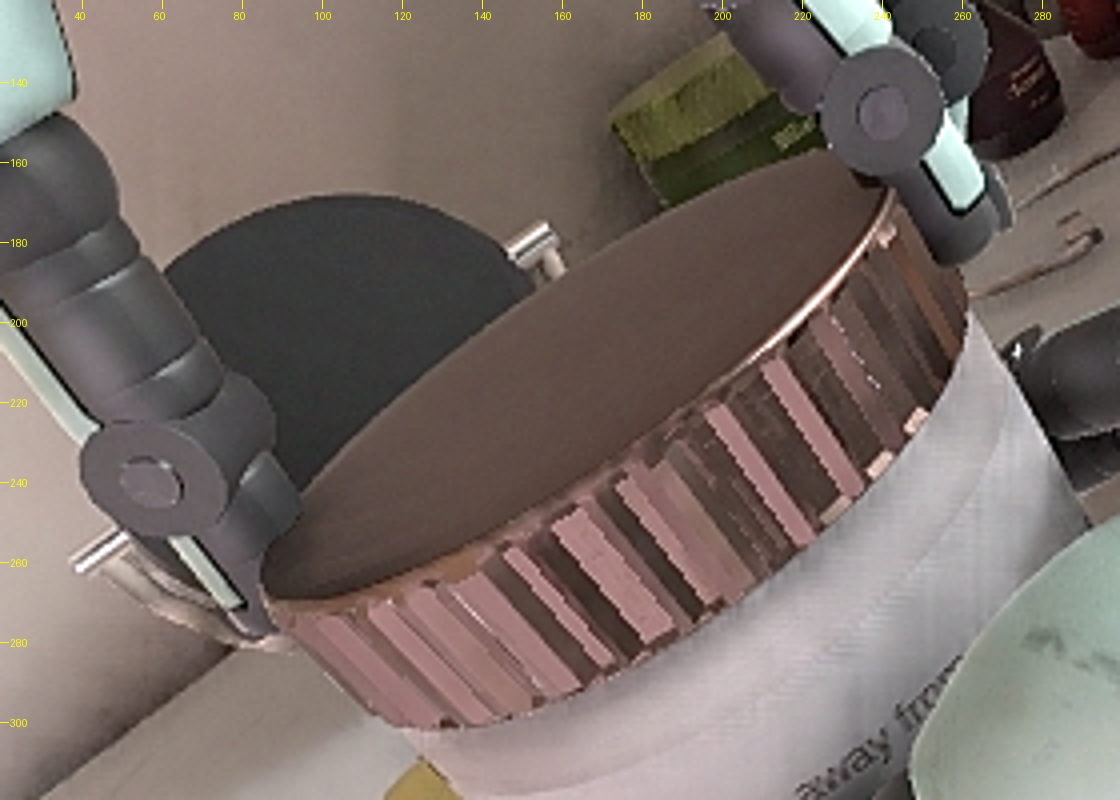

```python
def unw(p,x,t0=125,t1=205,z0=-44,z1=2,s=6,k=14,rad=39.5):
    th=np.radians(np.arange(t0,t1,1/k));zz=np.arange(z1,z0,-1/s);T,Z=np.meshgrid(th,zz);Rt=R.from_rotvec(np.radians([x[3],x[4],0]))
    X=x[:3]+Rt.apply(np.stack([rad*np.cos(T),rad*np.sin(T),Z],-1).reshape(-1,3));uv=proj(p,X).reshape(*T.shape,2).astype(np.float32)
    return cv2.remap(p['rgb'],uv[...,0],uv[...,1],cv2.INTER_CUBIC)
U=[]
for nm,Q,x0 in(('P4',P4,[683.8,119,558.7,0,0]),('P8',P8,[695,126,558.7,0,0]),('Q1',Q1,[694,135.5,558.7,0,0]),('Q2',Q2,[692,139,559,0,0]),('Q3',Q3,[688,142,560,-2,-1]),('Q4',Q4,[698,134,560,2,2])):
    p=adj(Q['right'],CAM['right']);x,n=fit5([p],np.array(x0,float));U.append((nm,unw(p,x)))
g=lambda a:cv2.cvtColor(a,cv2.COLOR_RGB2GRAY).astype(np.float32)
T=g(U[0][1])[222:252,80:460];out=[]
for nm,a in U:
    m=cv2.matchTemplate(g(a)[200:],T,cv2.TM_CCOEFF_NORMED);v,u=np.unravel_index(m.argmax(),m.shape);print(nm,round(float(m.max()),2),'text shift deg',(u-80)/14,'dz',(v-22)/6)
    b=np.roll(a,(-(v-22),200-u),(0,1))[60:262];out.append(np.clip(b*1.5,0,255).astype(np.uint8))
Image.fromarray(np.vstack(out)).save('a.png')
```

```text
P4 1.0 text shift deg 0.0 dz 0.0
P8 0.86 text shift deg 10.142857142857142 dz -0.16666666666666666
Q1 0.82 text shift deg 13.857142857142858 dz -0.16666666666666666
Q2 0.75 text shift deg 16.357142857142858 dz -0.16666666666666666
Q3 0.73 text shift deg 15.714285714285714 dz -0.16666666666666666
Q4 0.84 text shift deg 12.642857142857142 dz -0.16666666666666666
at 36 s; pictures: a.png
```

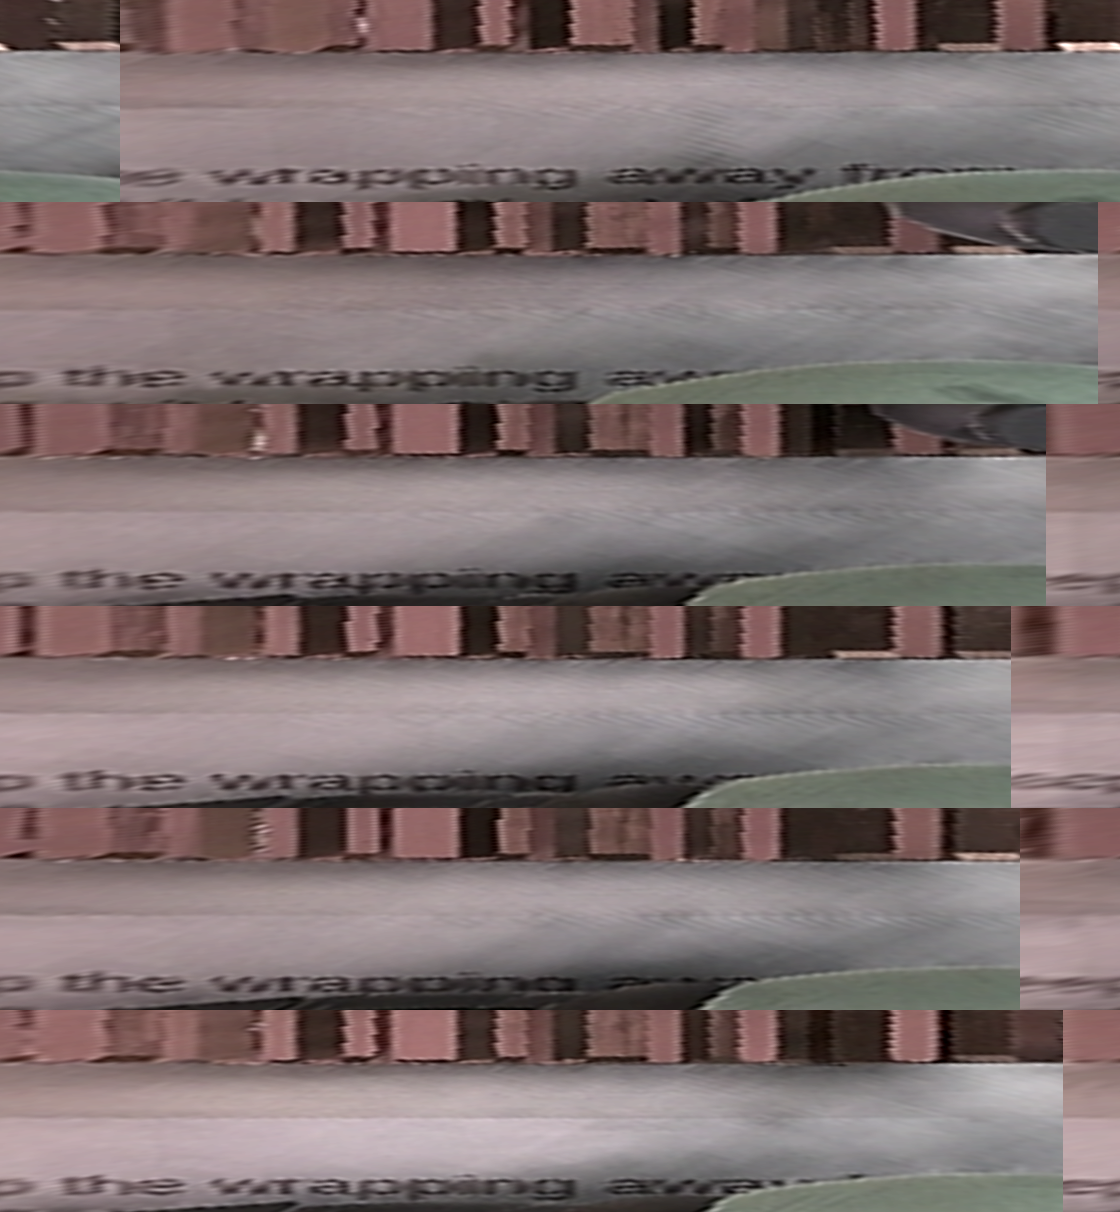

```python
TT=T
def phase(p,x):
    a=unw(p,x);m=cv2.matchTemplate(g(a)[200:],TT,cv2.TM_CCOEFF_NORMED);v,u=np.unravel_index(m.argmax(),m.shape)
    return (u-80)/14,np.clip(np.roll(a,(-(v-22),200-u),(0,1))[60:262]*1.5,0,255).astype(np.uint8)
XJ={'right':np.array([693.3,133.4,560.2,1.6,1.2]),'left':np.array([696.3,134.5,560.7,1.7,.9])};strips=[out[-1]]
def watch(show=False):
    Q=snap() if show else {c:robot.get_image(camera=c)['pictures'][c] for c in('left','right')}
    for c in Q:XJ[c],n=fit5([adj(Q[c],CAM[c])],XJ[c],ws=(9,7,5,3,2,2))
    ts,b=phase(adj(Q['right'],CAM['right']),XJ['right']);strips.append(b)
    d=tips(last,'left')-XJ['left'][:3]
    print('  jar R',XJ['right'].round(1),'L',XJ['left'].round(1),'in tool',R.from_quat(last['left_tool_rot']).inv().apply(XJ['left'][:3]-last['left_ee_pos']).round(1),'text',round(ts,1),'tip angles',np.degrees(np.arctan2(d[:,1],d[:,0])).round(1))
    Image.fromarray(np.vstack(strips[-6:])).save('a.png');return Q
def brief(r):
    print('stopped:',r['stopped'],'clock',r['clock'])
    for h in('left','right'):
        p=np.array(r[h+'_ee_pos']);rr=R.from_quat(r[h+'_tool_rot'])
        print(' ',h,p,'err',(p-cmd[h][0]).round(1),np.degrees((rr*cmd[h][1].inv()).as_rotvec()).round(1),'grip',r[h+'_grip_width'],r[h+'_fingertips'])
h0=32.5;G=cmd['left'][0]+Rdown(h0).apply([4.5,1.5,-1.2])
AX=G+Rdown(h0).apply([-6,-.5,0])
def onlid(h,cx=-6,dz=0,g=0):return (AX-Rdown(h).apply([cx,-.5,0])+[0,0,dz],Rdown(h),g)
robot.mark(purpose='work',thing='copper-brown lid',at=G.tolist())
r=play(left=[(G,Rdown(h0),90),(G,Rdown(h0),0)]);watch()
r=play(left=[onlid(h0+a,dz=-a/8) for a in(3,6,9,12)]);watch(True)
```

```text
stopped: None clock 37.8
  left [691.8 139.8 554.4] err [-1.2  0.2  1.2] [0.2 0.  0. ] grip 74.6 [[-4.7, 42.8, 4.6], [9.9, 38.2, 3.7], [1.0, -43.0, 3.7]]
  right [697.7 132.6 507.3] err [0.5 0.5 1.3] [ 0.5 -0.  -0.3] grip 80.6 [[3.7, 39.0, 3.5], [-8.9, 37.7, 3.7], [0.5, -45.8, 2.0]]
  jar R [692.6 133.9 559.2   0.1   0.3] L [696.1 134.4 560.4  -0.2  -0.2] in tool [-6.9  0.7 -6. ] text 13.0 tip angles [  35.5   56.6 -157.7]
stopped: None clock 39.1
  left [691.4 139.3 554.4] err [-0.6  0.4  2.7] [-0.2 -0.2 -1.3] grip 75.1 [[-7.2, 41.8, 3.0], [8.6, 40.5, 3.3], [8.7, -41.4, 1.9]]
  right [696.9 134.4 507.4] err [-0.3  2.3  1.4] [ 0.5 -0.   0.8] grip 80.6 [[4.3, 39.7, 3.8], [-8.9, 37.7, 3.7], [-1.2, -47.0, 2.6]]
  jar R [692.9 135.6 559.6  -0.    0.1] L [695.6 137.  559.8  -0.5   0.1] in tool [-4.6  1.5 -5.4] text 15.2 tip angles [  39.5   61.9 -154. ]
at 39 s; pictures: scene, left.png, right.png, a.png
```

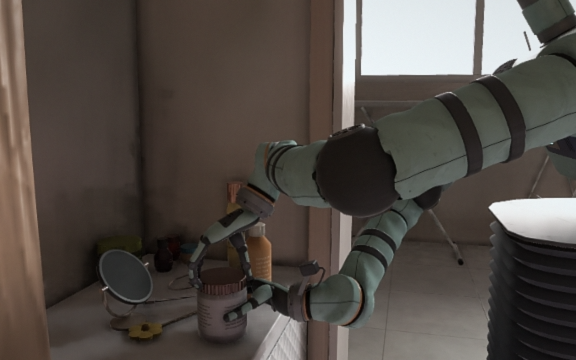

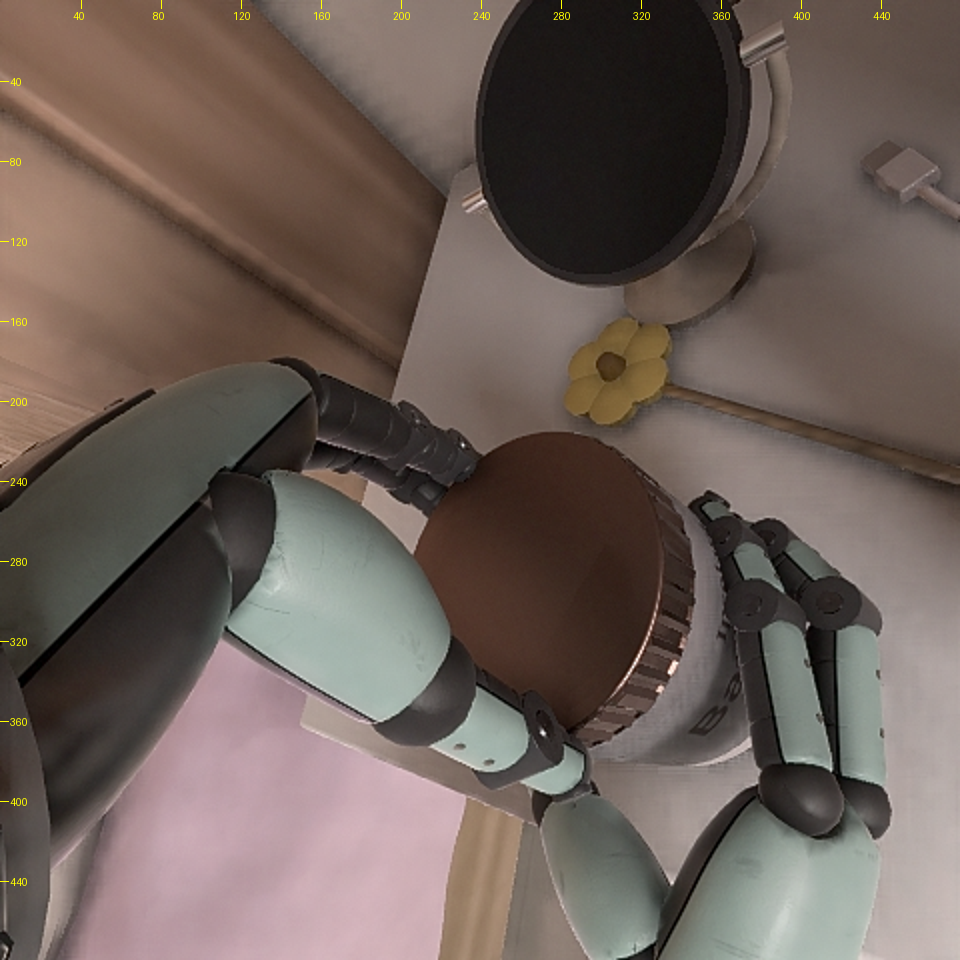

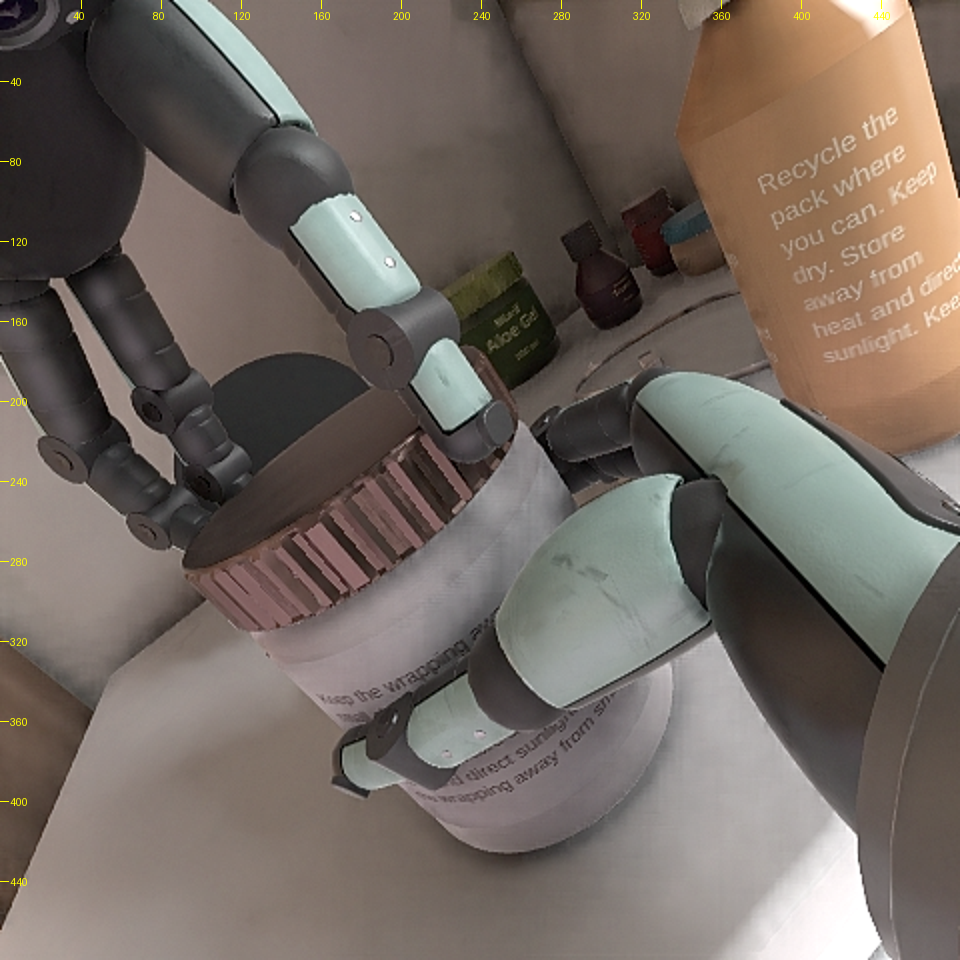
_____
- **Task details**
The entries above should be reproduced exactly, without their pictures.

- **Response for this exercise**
```python
def unw(p,x,t0=125,t1=205,z0=-44,z1=2,s=6,k=14,rad=39.5):
    th=np.radians(np.arange(t0,t1,1/k));zz=np.arange(z1,z0,-1/s);T,Z=np.meshgrid(th,zz);Rt=R.from_rotvec(np.radians([x[3],x[4],0]))
    X=x[:3]+Rt.apply(np.stack([rad*np.cos(T),rad*np.sin(T),Z],-1).reshape(-1,3));uv=proj(p,X).reshape(*T.shape,2).astype(np.float32)
    return cv2.remap(p['rgb'],uv[...,0],uv[...,1],cv2.INTER_CUBIC)
U=[]
for nm,Q,x0 in(('P4',P4,[683.8,119,558.7,0,0]),('P8',P8,[695,126,558.7,0,0]),('Q1',Q1,[694,135.5,558.7,0,0]),('Q2',Q2,[692,139,559,0,0]),('Q3',Q3,[688,142,560,-2,-1]),('Q4',Q4,[698,134,560,2,2])):
    p=adj(Q['right'],CAM['right']);x,n=fit5([p],np.array(x0,float));U.append((nm,unw(p,x)))
g=lambda a:cv2.cvtColor(a,cv2.COLOR_RGB2GRAY).astype(np.float32)
T=g(U[0][1])[222:252,80:460];out=[]
for nm,a in U:
    m=cv2.matchTemplate(g(a)[200:],T,cv2.TM_CCOEFF_NORMED);v,u=np.unravel_index(m.argmax(),m.shape);print(nm,round(float(m.max()),2),'text shift deg',(u-80)/14,'dz',(v-22)/6)
    b=np.roll(a,(-(v-22),200-u),(0,1))[60:262];out.append(np.clip(b*1.5,0,255).astype(np.uint8))
Image.fromarray(np.vstack(out)).save('a.png')
```

```text
P4 1.0 text shift deg 0.0 dz 0.0
P8 0.86 text shift deg 10.142857142857142 dz -0.16666666666666666
Q1 0.82 text shift deg 13.857142857142858 dz -0.16666666666666666
Q2 0.75 text shift deg 16.357142857142858 dz -0.16666666666666666
Q3 0.73 text shift deg 15.714285714285714 dz -0.16666666666666666
Q4 0.84 text shift deg 12.642857142857142 dz -0.16666666666666666
at 36 s; pictures: a.png
```


```python
TT=T
def phase(p,x):
    a=unw(p,x);m=cv2.matchTemplate(g(a)[200:],TT,cv2.TM_CCOEFF_NORMED);v,u=np.unravel_index(m.argmax(),m.shape)
    return (u-80)/14,np.clip(np.roll(a,(-(v-22),200-u),(0,1))[60:262]*1.5,0,255).astype(np.uint8)
XJ={'right':np.array([693.3,133.4,560.2,1.6,1.2]),'left':np.array([696.3,134.5,560.7,1.7,.9])};strips=[out[-1]]
def watch(show=False):
    Q=snap() if show else {c:robot.get_image(camera=c)['pictures'][c] for c in('left','right')}
    for c in Q:XJ[c],n=fit5([adj(Q[c],CAM[c])],XJ[c],ws=(9,7,5,3,2,2))
    ts,b=phase(adj(Q['right'],CAM['right']),XJ['right']);strips.append(b)
    d=tips(last,'left')-XJ['left'][:3]
    print('  jar R',XJ['right'].round(1),'L',XJ['left'].round(1),'in tool',R.from_quat(last['left_tool_rot']).inv().apply(XJ['left'][:3]-last['left_ee_pos']).round(1),'text',round(ts,1),'tip angles',np.degrees(np.arctan2(d[:,1],d[:,0])).round(1))
    Image.fromarray(np.vstack(strips[-6:])).save('a.png');return Q
def brief(r):
    print('stopped:',r['stopped'],'clock',r['clock'])
    for h in('left','right'):
        p=np.array(r[h+'_ee_pos']);rr=R.from_quat(r[h+'_tool_rot'])
        print(' ',h,p,'err',(p-cmd[h][0]).round(1),np.degrees((rr*cmd[h][1].inv()).as_rotvec()).round(1),'grip',r[h+'_grip_width'],r[h+'_fingertips'])
h0=32.5;G=cmd['left'][0]+Rdown(h0).apply([4.5,1.5,-1.2])
AX=G+Rdown(h0).apply([-6,-.5,0])
def onlid(h,cx=-6,dz=0,g=0):return (AX-Rdown(h).apply([cx,-.5,0])+[0,0,dz],Rdown(h),g)
robot.mark(purpose='work',thing='copper-brown lid',at=G.tolist())
r=play(left=[(G,Rdown(h0),90),(G,Rdown(h0),0)]);watch()
r=play(left=[onlid(h0+a,dz=-a/8) for a in(3,6,9,12)]);watch(True)
```

```text
stopped: None clock 37.8
  left [691.8 139.8 554.4] err [-1.2  0.2  1.2] [0.2 0.  0. ] grip 74.6 [[-4.7, 42.8, 4.6], [9.9, 38.2, 3.7], [1.0, -43.0, 3.7]]
  right [697.7 132.6 507.3] err [0.5 0.5 1.3] [ 0.5 -0.  -0.3] grip 80.6 [[3.7, 39.0, 3.5], [-8.9, 37.7, 3.7], [0.5, -45.8, 2.0]]
  jar R [692.6 133.9 559.2   0.1   0.3] L [696.1 134.4 560.4  -0.2  -0.2] in tool [-6.9  0.7 -6. ] text 13.0 tip angles [  35.5   56.6 -157.7]
stopped: None clock 39.1
  left [691.4 139.3 554.4] err [-0.6  0.4  2.7] [-0.2 -0.2 -1.3] grip 75.1 [[-7.2, 41.8, 3.0], [8.6, 40.5, 3.3], [8.7, -41.4, 1.9]]
  right [696.9 134.4 507.4] err [-0.3  2.3  1.4] [ 0.5 -0.   0.8] grip 80.6 [[4.3, 39.7, 3.8], [-8.9, 37.7, 3.7], [-1.2, -47.0, 2.6]]
  jar R [692.9 135.6 559.6  -0.    0.1] L [695.6 137.  559.8  -0.5   0.1] in tool [-4.6  1.5 -5.4] text 15.2 tip angles [  39.5   61.9 -154. ]
at 39 s; pictures: scene, left.png, right.png, a.png
```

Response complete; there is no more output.